#Menyongsongkemerdekaan
Ik ben Mak Havelaar, die den koffieveilingen te Nederlandsche Handel-Maatschappij bijwoonde. --- Max Havelaar, 1860.
Begitulah kalimat pembuka novel itu. Datar. Di atas kertas, seolah tiada yang genting. "Saya Max Havelaar, yang menghadiri lelang kopi di Nederlandsche Handel-Maatschappij." Dalam struktur kolonial, "lelang kopi" adalah eufemisme dari penderitaan panjang para tani bumiputra.
Benedict Anderson dalam Language and Power menyebut Max Havelaarsebagai "salah satu pernyataan protes politik paling ampuh yang pernah ditulis dalam bahasa Eropa." Bukan hanya karena keberanian teksnya, tetapi karena kedalaman sastranya. Multatuli---nama pena dari Eduard Douwes Dekker---bukan saja menulis sebagai saksi kolonialisme, melainkan sebagai orang dalam yang membongkar dosa bangsanya sendiri.
Multatuli berarti "aku telah banyak menderita"---dari bahasa Latin multum tuli.

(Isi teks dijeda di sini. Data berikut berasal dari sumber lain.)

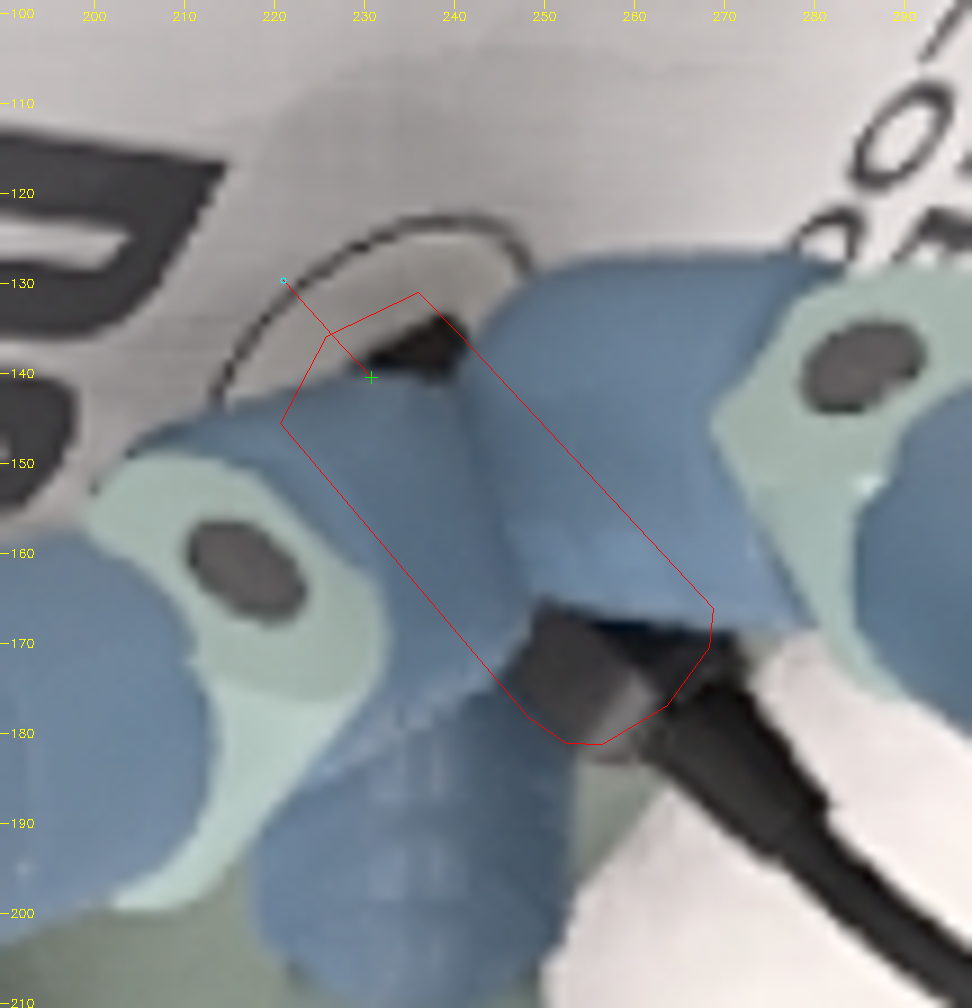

Tapi siapa yang menderita di sini? Apakah sang penulis? Ataukah para petani di Lebak, yang hidupnya dikeringkan oleh sistem tanam paksa? Barangkali keduanya. Atau barangkali nama itu hanya topeng---yang memantulkan penderitaan mereka yang tak bisa menulis.
Nama ini, Multatuli, bukan sekadar pilihan artistik. Ia adalah kredo: pernyataan iman seorang Eropa terhadap kemanusiaan yang lebih luas dari bangsa dan kekuasaan. Ia membela bangsa yang bukan miliknya, karena yang ia miliki tinggal satu: hati nurani.
Ketika novel Max Havelaarterbit pada 1860, Belanda tersentak. Surat-surat rahasia pemerintah kolonial mulai bocor. Ada sebuah kutipan menarik dari laporan Direktur Urusan Hindia Belanda, Jhr. Mr. A.P.J. van den Bosch, kepada parlemen pada 1861:
"Het boek van Multatuli heeft schade toegebracht aan het aanzien van het koloniaal bestuur. De schrijver toont zich als een revolutionair en als een verrader van zijn stand."
(Buku Multatuli telah merusak wibawa pemerintahan kolonial. Penulisnya tampil sebagai seorang revolusioner dan pengkhianat terhadap kaumnya sendiri.)
Dan dalam pengertian inilah Multatuli menjadi lebih dari sekadar nama. Ia menjadi sosok yang ditakuti, karena ia memilih keberpihakan. Ia membela Saidjah dan Adinda, bukan hanya sebagai tokoh fiksi, tetapi sebagai kenyataan yang tak bisa dituliskan oleh sistem laporan kolonial.